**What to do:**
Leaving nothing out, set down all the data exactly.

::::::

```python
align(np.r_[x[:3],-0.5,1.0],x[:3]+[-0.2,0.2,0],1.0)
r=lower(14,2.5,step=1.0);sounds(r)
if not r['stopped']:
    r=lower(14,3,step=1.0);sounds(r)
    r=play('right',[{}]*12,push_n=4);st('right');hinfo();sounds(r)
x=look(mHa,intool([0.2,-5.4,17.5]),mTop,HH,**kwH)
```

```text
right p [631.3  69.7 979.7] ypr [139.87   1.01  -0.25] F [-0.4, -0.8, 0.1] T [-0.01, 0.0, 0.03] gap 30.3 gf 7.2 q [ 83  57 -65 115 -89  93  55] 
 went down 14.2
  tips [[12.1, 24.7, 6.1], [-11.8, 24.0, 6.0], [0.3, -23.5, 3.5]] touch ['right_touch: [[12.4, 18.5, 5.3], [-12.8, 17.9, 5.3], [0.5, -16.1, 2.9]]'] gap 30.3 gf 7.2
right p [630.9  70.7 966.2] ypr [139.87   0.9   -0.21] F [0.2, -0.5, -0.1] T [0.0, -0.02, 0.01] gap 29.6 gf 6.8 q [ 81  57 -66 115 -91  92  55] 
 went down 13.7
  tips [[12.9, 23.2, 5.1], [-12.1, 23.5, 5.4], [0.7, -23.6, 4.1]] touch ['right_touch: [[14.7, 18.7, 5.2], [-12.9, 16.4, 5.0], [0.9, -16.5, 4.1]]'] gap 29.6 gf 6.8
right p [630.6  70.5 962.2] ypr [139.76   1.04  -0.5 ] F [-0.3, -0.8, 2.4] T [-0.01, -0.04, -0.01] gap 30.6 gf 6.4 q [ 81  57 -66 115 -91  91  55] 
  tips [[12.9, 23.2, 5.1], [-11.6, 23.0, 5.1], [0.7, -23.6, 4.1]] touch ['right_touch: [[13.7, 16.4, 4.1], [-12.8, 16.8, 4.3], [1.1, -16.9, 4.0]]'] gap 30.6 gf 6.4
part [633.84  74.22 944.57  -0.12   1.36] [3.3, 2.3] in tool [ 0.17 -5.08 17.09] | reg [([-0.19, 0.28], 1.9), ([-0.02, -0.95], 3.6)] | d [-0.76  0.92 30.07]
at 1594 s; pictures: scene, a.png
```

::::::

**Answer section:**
```python
align(np.r_[x[:3],-0.5,1.0],x[:3]+[-0.2,0.2,0],1.0)
r=lower(14,2.5,step=1.0);sounds(r)
if not r['stopped']:
    r=lower(14,3,step=1.0);sounds(r)
    r=play('right',[{}]*12,push_n=4);st('right');hinfo();sounds(r)
x=look(mHa,intool([0.2,-5.4,17.5]),mTop,HH,**kwH)
```

```text
right p [631.3  69.7 979.7] ypr [139.87   1.01  -0.25] F [-0.4, -0.8, 0.1] T [-0.01, 0.0, 0.03] gap 30.3 gf 7.2 q [ 83  57 -65 115 -89  93  55] 
 went down 14.2
  tips [[12.1, 24.7, 6.1], [-11.8, 24.0, 6.0], [0.3, -23.5, 3.5]] touch ['right_touch: [[12.4, 18.5, 5.3], [-12.8, 17.9, 5.3], [0.5, -16.1, 2.9]]'] gap 30.3 gf 7.2
right p [630.9  70.7 966.2] ypr [139.87   0.9   -0.21] F [0.2, -0.5, -0.1] T [0.0, -0.02, 0.01] gap 29.6 gf 6.8 q [ 81  57 -66 115 -91  92  55] 
 went down 13.7
  tips [[12.9, 23.2, 5.1], [-12.1, 23.5, 5.4], [0.7, -23.6, 4.1]] touch ['right_touch: [[14.7, 18.7, 5.2], [-12.9, 16.4, 5.0], [0.9, -16.5, 4.1]]'] gap 29.6 gf 6.8
right p [630.6  70.5 962.2] ypr [139.76   1.04  -0.5 ] F [-0.3, -0.8, 2.4] T [-0.01, -0.04, -0.01] gap 30.6 gf 6.4 q [ 81  57 -66 115 -91  91  55] 
  tips [[12.9, 23.2, 5.1], [-11.6, 23.0, 5.1], [0.7, -23.6, 4.1]] touch ['right_touch: [[13.7, 16.4, 4.1], [-12.8, 16.8, 4.3], [1.1, -16.9, 4.0]]'] gap 30.6 gf 6.4
part [633.84  74.22 944.57  -0.12   1.36] [3.3, 2.3] in tool [ 0.17 -5.08 17.09] | reg [([-0.19, 0.28], 1.9), ([-0.02, -0.95], 3.6)] | d [-0.76  0.92 30.07]
at 1594 s; pictures: scene, a.png
```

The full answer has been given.